= Frank FM =

Branding for radio stations

Frank FM is the branding used by Binnie Media for its radio stations airing a classic hits radio format. The Frank FM format was similar to the Jack FM format in that these stations play around 1000 songs in regular rotation at any time as opposed to the average number of 300 to 600 songs heard regularly on most commercial radio stations. Some Frank FM playlists resemble to classic hits stations rather than that of variety hits stations.

The Frank FM stations are:
- 107.5 WFNK in Lewiston, Maine (serving Portland)
- 106.9 WBQX in Thomaston, Maine (serving Mid Coast Maine)
- 106.3 WFNQ in Nashua, New Hampshire (serving Manchester and Nashua)
- 98.3 WLNH-FM in Laconia, New Hampshire (serving the Lakes Region)
- 98.7 WBYY in Somersworth, New Hampshire (serving the New Hampshire Seacoast Region).

The two Maine-based Frank FM stations have a playlist that leans toward classic rock, while the New Hampshire-based stations include a mix of rock, pop and dance hits in their playlists.

The Frank FM logo and branding are also employed on WRFK in Barre, Vermont, and WWFK in Plattsburgh West, New York, a simulcast on 107.1 FM owned by Great Eastern Radio. WRFK had once played classic hits and still calls itself Frank FM, but now airs a classic rock format, using the slogan "Everything That Rocks." The Frank FM branding is also used on a station on Cape Cod, 93.5 WFRQ in Harwich, Massachusetts. WFRQ was formerly owned by CodComm, Inc., headed by John Garabedian, until it was sold to current owner, Steve Chessare of Coxswain Communications Inc. It was once co-owned with the other Frank FM stations. WFRQ's playlist is similar to the New Hampshire-based Frank FM stations, including past hits from the rock, pop and dance genres. It calls itself "Cape Cod's Greatest Hits."

Most of these stations were owned by Nassau Broadcasting Partners until 2012. At that time, WBIN Media acquired the Frank FM stations in Maine and New Hampshire, WRFK was sold to Great Eastern Radio, and WFRQ was acquired by Codcomm, Inc. WBYY was owned by Garrison City Broadcasting until its 2016 sale to WBIN Media; WWFK was owned by Radioactive, LLC until its sale to Great Eastern Radio in 2021.

During 2021, the three Frank FM stations in New Hampshire shifted from classic hits to a hot adult contemporary format, while retaining the Frank FM branding. The classic hits format remained on the Maine Frank FM stations. On February 1, 2023, the New Hampshire Frank FM stations returned to playing a classic hits format. The New Hampshire stations also dropped their remaining on air staff who were moved to other positions within Binnie Media or otherwise laid off. The Maine Frank FM stations remain separately programmed.

==Former stations==
In March 2009, WFKB in Boyertown, Pennsylvania (serving Reading), ended the Frank FM format after three years. That station is owned by a Christian broadcaster, WDAC, Inc., but was managed by Nassau Broadcasting from the fall of 2005 to the spring of 2009. Its owner took back the station's programming and reverted to the WBYN-FM call sign and Christian contemporary music, with some preaching and teaching shows. The change occurred due to Nassau's unwillingness to finance a local marketing agreement (LMA) or purchase the station outright for the amount of money that WDAC Inc. wanted.
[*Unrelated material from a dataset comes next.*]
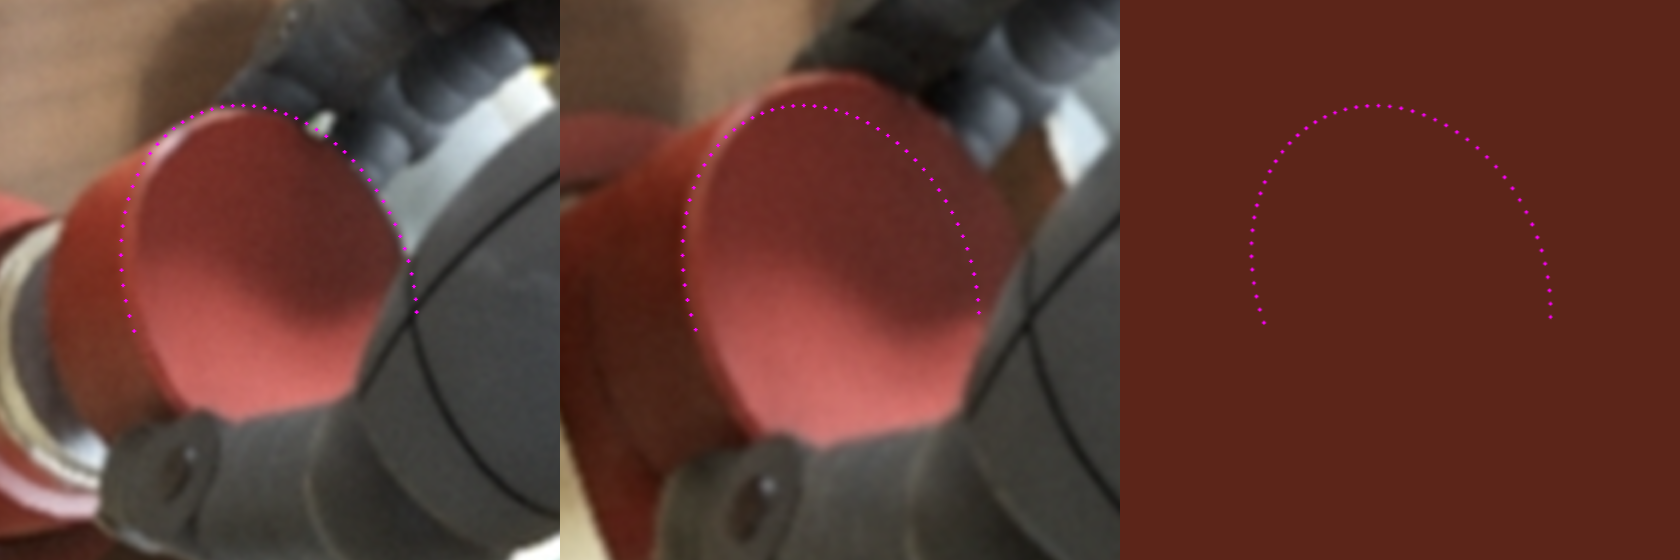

On April 27, 2009, a corporate reorganization began that required Nassau to divest two stations in central New Hampshire, WWHQ and WNNH. They were transferred to a divestiture trust. This caused the Frank FM simulcast of WNNH in Henniker and WLKZ in Wolfeboro to end on November 4, 2009. WLKZ immediately picked up WWHQ's former classic rock format, while WNNH, after a period of time off-the-air and a subsequent simulcast of Maine-based classical music station WBACH, returned to the classic hits format and Frank FM branding in November 2012. On August 31, 2015, WNNH replaced Frank FM with a talk radio format. That lasted until 2017, when WNNH became an affiliate of Scott Shannon’s True Oldies Channel. On April 1, 2019, WNNH returned to the Frank FM branding and classic hits format, this time simulcasting WFNQ to fill in coverage holes in the northern part of the Manchester market and the Concord area; this simulcast was itself replaced by an active rock format on September 3, 2021.

Until April 1, 2013, Cape Cod's Frank FM was simulcast on the station now known as WHYA. (For most of this period, the WFRQ call letters were assigned to that station, and the current WFRQ broadcast as WFQR). WHYA now broadcasts a contemporary hit radio format.

Until February 18, 2017, the Frank FM branding was used in the Midcoast Maine area on WBYA in Islesboro. WBYA's format was then moved to WBQX, replacing the WBACH classical music format. WBYA now airs a country music format.